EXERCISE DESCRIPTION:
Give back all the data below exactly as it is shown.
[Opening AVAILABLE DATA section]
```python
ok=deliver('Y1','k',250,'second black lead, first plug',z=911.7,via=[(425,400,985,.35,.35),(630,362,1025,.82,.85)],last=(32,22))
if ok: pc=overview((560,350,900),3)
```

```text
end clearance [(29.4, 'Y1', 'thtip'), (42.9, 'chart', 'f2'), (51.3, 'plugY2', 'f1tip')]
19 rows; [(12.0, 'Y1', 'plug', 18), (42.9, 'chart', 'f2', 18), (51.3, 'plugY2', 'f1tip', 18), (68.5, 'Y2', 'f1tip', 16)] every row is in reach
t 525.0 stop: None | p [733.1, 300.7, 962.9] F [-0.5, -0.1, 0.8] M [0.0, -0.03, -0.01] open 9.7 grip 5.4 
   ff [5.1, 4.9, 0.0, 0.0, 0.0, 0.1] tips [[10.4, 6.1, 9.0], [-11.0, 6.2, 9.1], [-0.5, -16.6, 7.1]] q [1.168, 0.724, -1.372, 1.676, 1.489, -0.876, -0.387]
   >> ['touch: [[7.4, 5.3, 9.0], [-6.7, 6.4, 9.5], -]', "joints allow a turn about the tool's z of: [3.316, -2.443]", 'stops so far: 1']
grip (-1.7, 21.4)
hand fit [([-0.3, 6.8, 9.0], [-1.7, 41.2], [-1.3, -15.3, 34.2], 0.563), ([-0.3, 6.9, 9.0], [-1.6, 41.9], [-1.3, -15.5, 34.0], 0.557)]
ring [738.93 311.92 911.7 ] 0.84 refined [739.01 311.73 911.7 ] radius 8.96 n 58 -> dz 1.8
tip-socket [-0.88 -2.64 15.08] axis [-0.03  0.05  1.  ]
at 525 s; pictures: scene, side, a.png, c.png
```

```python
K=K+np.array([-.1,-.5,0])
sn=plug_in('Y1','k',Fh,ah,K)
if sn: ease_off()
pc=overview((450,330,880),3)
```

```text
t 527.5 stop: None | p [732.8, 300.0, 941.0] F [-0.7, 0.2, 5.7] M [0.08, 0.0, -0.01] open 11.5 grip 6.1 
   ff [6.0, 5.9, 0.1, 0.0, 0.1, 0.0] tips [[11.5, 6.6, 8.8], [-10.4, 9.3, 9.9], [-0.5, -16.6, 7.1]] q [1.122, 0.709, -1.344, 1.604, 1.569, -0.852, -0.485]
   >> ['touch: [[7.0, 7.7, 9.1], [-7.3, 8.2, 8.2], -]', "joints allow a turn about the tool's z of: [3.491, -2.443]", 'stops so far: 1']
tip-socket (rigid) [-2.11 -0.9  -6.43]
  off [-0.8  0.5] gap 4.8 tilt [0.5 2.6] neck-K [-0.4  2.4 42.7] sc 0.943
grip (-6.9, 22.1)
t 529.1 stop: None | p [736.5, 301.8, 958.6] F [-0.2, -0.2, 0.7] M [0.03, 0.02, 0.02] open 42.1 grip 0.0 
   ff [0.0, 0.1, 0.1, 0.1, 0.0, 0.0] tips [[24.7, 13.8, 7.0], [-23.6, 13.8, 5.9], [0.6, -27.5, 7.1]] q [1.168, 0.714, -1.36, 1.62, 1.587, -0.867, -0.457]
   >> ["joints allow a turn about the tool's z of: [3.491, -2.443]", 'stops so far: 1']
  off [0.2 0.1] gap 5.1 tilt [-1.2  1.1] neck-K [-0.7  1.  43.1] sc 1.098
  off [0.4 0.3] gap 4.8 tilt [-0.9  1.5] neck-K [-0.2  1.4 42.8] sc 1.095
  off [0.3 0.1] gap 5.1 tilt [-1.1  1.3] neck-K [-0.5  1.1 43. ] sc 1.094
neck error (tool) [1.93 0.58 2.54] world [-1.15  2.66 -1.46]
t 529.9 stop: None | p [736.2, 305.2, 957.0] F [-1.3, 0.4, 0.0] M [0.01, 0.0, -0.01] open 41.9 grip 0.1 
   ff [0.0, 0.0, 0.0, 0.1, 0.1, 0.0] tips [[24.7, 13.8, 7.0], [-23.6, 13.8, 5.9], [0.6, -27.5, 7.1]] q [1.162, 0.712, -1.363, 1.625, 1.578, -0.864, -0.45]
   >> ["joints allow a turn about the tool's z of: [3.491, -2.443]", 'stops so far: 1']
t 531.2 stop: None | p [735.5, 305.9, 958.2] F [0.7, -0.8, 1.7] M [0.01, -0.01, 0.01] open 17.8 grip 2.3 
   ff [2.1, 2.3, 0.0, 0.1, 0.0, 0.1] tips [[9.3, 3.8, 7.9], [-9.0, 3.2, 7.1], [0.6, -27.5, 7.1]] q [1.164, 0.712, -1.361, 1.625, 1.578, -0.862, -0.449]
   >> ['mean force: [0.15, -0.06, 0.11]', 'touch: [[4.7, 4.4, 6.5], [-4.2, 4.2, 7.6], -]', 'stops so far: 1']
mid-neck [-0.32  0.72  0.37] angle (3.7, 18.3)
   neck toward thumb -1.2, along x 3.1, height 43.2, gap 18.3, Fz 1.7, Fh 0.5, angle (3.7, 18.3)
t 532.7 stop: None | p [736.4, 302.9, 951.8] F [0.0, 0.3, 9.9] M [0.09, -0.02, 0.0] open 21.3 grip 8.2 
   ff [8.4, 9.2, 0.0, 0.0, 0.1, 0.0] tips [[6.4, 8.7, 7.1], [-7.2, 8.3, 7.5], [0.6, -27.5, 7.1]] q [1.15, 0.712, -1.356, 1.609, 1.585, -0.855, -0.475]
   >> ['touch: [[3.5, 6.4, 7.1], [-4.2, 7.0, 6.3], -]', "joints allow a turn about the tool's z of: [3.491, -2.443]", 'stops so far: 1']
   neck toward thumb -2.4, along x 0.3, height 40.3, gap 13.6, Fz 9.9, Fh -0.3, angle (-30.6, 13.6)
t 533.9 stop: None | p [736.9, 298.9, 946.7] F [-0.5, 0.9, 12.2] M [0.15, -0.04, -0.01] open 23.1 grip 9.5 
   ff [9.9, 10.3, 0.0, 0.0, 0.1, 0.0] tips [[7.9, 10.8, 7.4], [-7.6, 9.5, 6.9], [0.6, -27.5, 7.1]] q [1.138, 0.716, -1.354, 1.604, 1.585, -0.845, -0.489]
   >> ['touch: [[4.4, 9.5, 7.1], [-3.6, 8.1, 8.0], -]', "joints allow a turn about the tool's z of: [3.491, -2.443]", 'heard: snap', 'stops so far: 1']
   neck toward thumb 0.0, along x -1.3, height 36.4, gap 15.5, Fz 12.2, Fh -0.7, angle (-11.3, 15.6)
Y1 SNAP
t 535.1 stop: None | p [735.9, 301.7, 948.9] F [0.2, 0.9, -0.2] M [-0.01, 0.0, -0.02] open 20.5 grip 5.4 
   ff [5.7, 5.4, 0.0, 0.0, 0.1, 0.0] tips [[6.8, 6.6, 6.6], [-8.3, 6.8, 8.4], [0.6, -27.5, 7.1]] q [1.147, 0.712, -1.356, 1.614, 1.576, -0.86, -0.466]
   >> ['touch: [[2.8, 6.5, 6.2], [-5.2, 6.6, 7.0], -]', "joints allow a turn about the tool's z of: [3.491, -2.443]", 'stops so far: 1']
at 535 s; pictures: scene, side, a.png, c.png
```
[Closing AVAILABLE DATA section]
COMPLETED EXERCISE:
```python
ok=deliver('Y1','k',250,'second black lead, first plug',z=911.7,via=[(425,400,985,.35,.35),(630,362,1025,.82,.85)],last=(32,22))
if ok: pc=overview((560,350,900),3)
```

```text
end clearance [(29.4, 'Y1', 'thtip'), (42.9, 'chart', 'f2'), (51.3, 'plugY2', 'f1tip')]
19 rows; [(12.0, 'Y1', 'plug', 18), (42.9, 'chart', 'f2', 18), (51.3, 'plugY2', 'f1tip', 18), (68.5, 'Y2', 'f1tip', 16)] every row is in reach
t 525.0 stop: None | p [733.1, 300.7, 962.9] F [-0.5, -0.1, 0.8] M [0.0, -0.03, -0.01] open 9.7 grip 5.4 
   ff [5.1, 4.9, 0.0, 0.0, 0.0, 0.1] tips [[10.4, 6.1, 9.0], [-11.0, 6.2, 9.1], [-0.5, -16.6, 7.1]] q [1.168, 0.724, -1.372, 1.676, 1.489, -0.876, -0.387]
   >> ['touch: [[7.4, 5.3, 9.0], [-6.7, 6.4, 9.5], -]', "joints allow a turn about the tool's z of: [3.316, -2.443]", 'stops so far: 1']
grip (-1.7, 21.4)
hand fit [([-0.3, 6.8, 9.0], [-1.7, 41.2], [-1.3, -15.3, 34.2], 0.563), ([-0.3, 6.9, 9.0], [-1.6, 41.9], [-1.3, -15.5, 34.0], 0.557)]
ring [738.93 311.92 911.7 ] 0.84 refined [739.01 311.73 911.7 ] radius 8.96 n 58 -> dz 1.8
tip-socket [-0.88 -2.64 15.08] axis [-0.03  0.05  1.  ]
at 525 s; pictures: scene, side, a.png, c.png
```

```python
K=K+np.array([-.1,-.5,0])
sn=plug_in('Y1','k',Fh,ah,K)
if sn: ease_off()
pc=overview((450,330,880),3)
```

```text
t 527.5 stop: None | p [732.8, 300.0, 941.0] F [-0.7, 0.2, 5.7] M [0.08, 0.0, -0.01] open 11.5 grip 6.1 
   ff [6.0, 5.9, 0.1, 0.0, 0.1, 0.0] tips [[11.5, 6.6, 8.8], [-10.4, 9.3, 9.9], [-0.5, -16.6, 7.1]] q [1.122, 0.709, -1.344, 1.604, 1.569, -0.852, -0.485]
   >> ['touch: [[7.0, 7.7, 9.1], [-7.3, 8.2, 8.2], -]', "joints allow a turn about the tool's z of: [3.491, -2.443]", 'stops so far: 1']
tip-socket (rigid) [-2.11 -0.9  -6.43]
  off [-0.8  0.5] gap 4.8 tilt [0.5 2.6] neck-K [-0.4  2.4 42.7] sc 0.943
grip (-6.9, 22.1)
t 529.1 stop: None | p [736.5, 301.8, 958.6] F [-0.2, -0.2, 0.7] M [0.03, 0.02, 0.02] open 42.1 grip 0.0 
   ff [0.0, 0.1, 0.1, 0.1, 0.0, 0.0] tips [[24.7, 13.8, 7.0], [-23.6, 13.8, 5.9], [0.6, -27.5, 7.1]] q [1.168, 0.714, -1.36, 1.62, 1.587, -0.867, -0.457]
   >> ["joints allow a turn about the tool's z of: [3.491, -2.443]", 'stops so far: 1']
  off [0.2 0.1] gap 5.1 tilt [-1.2  1.1] neck-K [-0.7  1.  43.1] sc 1.098
  off [0.4 0.3] gap 4.8 tilt [-0.9  1.5] neck-K [-0.2  1.4 42.8] sc 1.095
  off [0.3 0.1] gap 5.1 tilt [-1.1  1.3] neck-K [-0.5  1.1 43. ] sc 1.094
neck error (tool) [1.93 0.58 2.54] world [-1.15  2.66 -1.46]
t 529.9 stop: None | p [736.2, 305.2, 957.0] F [-1.3, 0.4, 0.0] M [0.01, 0.0, -0.01] open 41.9 grip 0.1 
   ff [0.0, 0.0, 0.0, 0.1, 0.1, 0.0] tips [[24.7, 13.8, 7.0], [-23.6, 13.8, 5.9], [0.6, -27.5, 7.1]] q [1.162, 0.712, -1.363, 1.625, 1.578, -0.864, -0.45]
   >> ["joints allow a turn about the tool's z of: [3.491, -2.443]", 'stops so far: 1']
t 531.2 stop: None | p [735.5, 305.9, 958.2] F [0.7, -0.8, 1.7] M [0.01, -0.01, 0.01] open 17.8 grip 2.3 
   ff [2.1, 2.3, 0.0, 0.1, 0.0, 0.1] tips [[9.3, 3.8, 7.9], [-9.0, 3.2, 7.1], [0.6, -27.5, 7.1]] q [1.164, 0.712, -1.361, 1.625, 1.578, -0.862, -0.449]
   >> ['mean force: [0.15, -0.06, 0.11]', 'touch: [[4.7, 4.4, 6.5], [-4.2, 4.2, 7.6], -]', 'stops so far: 1']
mid-neck [-0.32  0.72  0.37] angle (3.7, 18.3)
   neck toward thumb -1.2, along x 3.1, height 43.2, gap 18.3, Fz 1.7, Fh 0.5, angle (3.7, 18.3)
t 532.7 stop: None | p [736.4, 302.9, 951.8] F [0.0, 0.3, 9.9] M [0.09, -0.02, 0.0] open 21.3 grip 8.2 
   ff [8.4, 9.2, 0.0, 0.0, 0.1, 0.0] tips [[6.4, 8.7, 7.1], [-7.2, 8.3, 7.5], [0.6, -27.5, 7.1]] q [1.15, 0.712, -1.356, 1.609, 1.585, -0.855, -0.475]
   >> ['touch: [[3.5, 6.4, 7.1], [-4.2, 7.0, 6.3], -]', "joints allow a turn about the tool's z of: [3.491, -2.443]", 'stops so far: 1']
   neck toward thumb -2.4, along x 0.3, height 40.3, gap 13.6, Fz 9.9, Fh -0.3, angle (-30.6, 13.6)
t 533.9 stop: None | p [736.9, 298.9, 946.7] F [-0.5, 0.9, 12.2] M [0.15, -0.04, -0.01] open 23.1 grip 9.5 
   ff [9.9, 10.3, 0.0, 0.0, 0.1, 0.0] tips [[7.9, 10.8, 7.4], [-7.6, 9.5, 6.9], [0.6, -27.5, 7.1]] q [1.138, 0.716, -1.354, 1.604, 1.585, -0.845, -0.489]
   >> ['touch: [[4.4, 9.5, 7.1], [-3.6, 8.1, 8.0], -]', "joints allow a turn about the tool's z of: [3.491, -2.443]", 'heard: snap', 'stops so far: 1']
   neck toward thumb 0.0, along x -1.3, height 36.4, gap 15.5, Fz 12.2, Fh -0.7, angle (-11.3, 15.6)
Y1 SNAP
t 535.1 stop: None | p [735.9, 301.7, 948.9] F [0.2, 0.9, -0.2] M [-0.01, 0.0, -0.02] open 20.5 grip 5.4 
   ff [5.7, 5.4, 0.0, 0.0, 0.1, 0.0] tips [[6.8, 6.6, 6.6], [-8.3, 6.8, 8.4], [0.6, -27.5, 7.1]] q [1.147, 0.712, -1.356, 1.614, 1.576, -0.86, -0.466]
   >> ['touch: [[2.8, 6.5, 6.2], [-5.2, 6.6, 7.0], -]', "joints allow a turn about the tool's z of: [3.491, -2.443]", 'stops so far: 1']
at 535 s; pictures: scene, side, a.png, c.png
```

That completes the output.